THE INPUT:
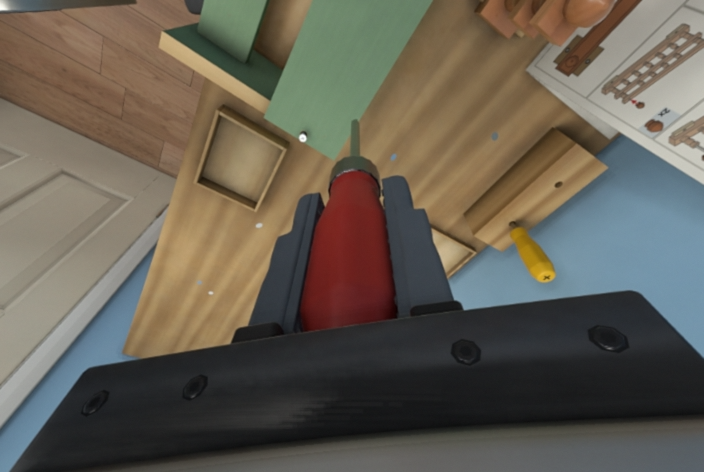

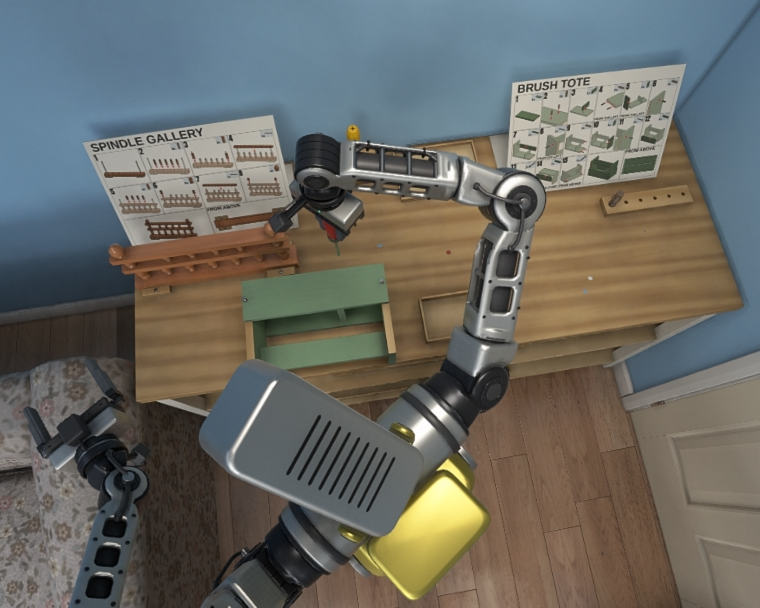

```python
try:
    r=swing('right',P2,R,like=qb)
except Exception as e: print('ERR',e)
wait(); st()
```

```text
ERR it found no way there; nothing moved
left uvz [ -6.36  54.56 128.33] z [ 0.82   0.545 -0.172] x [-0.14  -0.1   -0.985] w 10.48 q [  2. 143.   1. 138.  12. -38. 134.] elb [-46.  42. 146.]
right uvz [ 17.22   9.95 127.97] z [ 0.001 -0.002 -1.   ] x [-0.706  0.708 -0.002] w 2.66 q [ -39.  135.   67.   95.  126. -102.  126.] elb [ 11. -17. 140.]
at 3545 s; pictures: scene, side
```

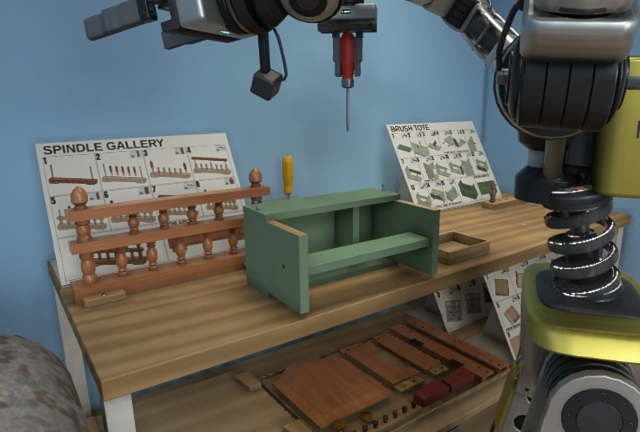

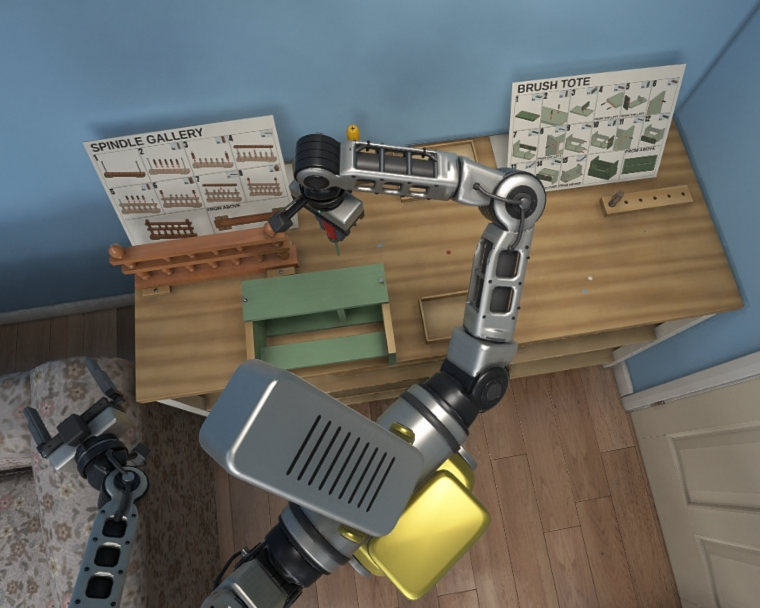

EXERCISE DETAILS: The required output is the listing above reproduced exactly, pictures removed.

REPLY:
```python
try:
    r=swing('right',P2,R,like=qb)
except Exception as e: print('ERR',e)
wait(); st()
```

```text
ERR it found no way there; nothing moved
left uvz [ -6.36  54.56 128.33] z [ 0.82   0.545 -0.172] x [-0.14  -0.1   -0.985] w 10.48 q [  2. 143.   1. 138.  12. -38. 134.] elb [-46.  42. 146.]
right uvz [ 17.22   9.95 127.97] z [ 0.001 -0.002 -1.   ] x [-0.706  0.708 -0.002] w 2.66 q [ -39.  135.   67.   95.  126. -102.  126.] elb [ 11. -17. 140.]
at 3545 s; pictures: scene, side
```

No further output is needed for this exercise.